May 14, 2020
My first order of business was to prep and lightly sand the new fiberglass work on the centerboard trunk, just easing any sharp edges and scuffing the surface to prepare for the next steps.
While I was at it, I prepared a couple other small areas of the boat for repair: an old hole leftover from a bow eye system the owner didn’t want, and an inexplicable plastic through hull mounted below the rail on the starboard bow. After removing the through hull, which was just screwed in place with no sealant, I prepared the hull for a fiberglass patch inside and out, keeping the outside area as small as possible to minimize paint patching.
After final preparations, I applied a coat of epoxy fairing compound to the centerboard trunk repairs, mainly to fill the weave and clean up the transitions at the edges of the new cloth. I anticipated that the one coat of filler would be sufficient to match the texture and appearance of the surrounding areas.
Meanwhile, I filled the bow eye hole and the hole leftover from the through hull with leftover thickened epoxy.
The wooden toerail and rubrail had been stripped to bare wood sometime in the past, which is how the owner wanted it, and now I prepared to install a new half-oval brass rubstrip on the exterior face of the rubrail. With numerous screws holding the wood to the boat, and broken-off studs of the old screws leftover from the original rubrail, there were many impediments to future screw placement.
Starting with the port side, I laid out a strip of masking tape along the rail, which gave me a place to mark all the existing screw and broken screw locations.
The brass stock (bronze half oval is not available other than, I suppose, through custom order) came in 12-foot lengths without screw holes, and in the 3/8″ x 3/32″ size required for this boat, was delicate, easy to damage, and hard to control at the early stages. I planned to drill and countersink the rail in place to avoid trying to move the flimsy material when full of screw holes, but first I had to tame it enough to get it in place temporarily. I used a few clamps over the rail to help hold the rub strip roughly in place without bending, while I secured it more permanently with masking tape every so often along its length. Then I laid out a flexible tape measure and, keeping clear of the various old and existing screw locations, laid out the new screw locations every six inches on center.
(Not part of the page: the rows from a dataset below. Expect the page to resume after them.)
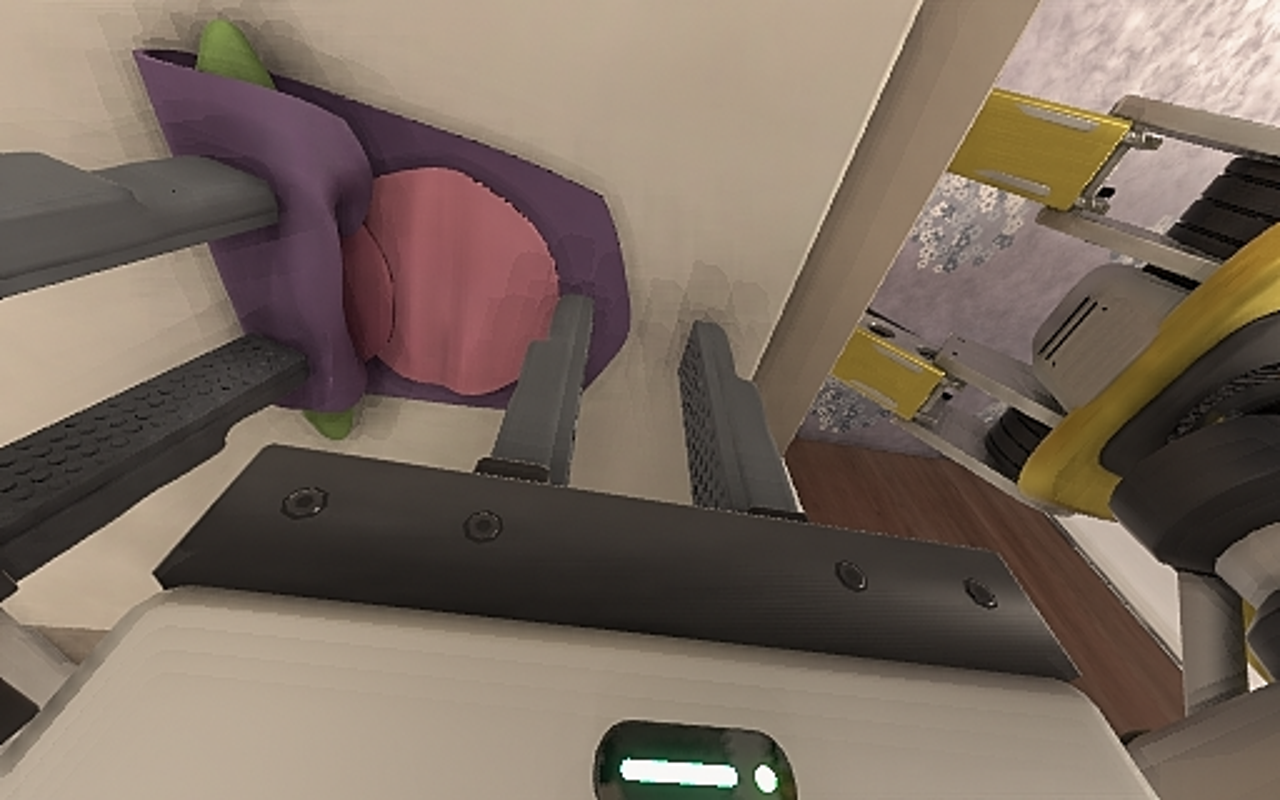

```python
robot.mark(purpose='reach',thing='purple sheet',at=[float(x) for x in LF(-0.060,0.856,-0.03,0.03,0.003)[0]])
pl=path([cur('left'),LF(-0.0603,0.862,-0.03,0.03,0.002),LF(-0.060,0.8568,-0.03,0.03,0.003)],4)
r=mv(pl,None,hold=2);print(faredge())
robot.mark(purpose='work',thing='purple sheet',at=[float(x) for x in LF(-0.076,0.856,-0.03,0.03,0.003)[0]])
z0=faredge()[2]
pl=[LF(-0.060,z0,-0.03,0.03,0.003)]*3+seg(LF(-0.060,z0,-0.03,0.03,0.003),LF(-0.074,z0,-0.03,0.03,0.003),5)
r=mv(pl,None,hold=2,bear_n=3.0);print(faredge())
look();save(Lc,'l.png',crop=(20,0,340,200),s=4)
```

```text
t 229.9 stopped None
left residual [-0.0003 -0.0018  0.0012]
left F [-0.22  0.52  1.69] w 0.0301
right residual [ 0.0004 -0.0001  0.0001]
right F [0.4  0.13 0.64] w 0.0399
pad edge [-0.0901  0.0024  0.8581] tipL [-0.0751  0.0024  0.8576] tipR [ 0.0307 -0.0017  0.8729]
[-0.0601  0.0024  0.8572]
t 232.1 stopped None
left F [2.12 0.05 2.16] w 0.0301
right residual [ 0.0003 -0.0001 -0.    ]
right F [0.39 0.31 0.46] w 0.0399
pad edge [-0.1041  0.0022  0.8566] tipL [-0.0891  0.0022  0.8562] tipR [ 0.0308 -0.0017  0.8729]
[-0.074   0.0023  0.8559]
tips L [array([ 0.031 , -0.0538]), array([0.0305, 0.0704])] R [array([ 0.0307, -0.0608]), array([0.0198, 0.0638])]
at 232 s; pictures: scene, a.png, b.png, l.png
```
Starting at the bow, I began to attach the rail with #6 bronze oval-head wood screws. At each location, I center-punched; drilled a pilot hole through the brass and into the wood; enlarged the pilot hole through the brass for the screw shank; and milled a countersink for the screw head. As proof of concept, this procedure worked well, and while I was out of time for the moment, I expected the rest of the rail installation would proceed accordingly.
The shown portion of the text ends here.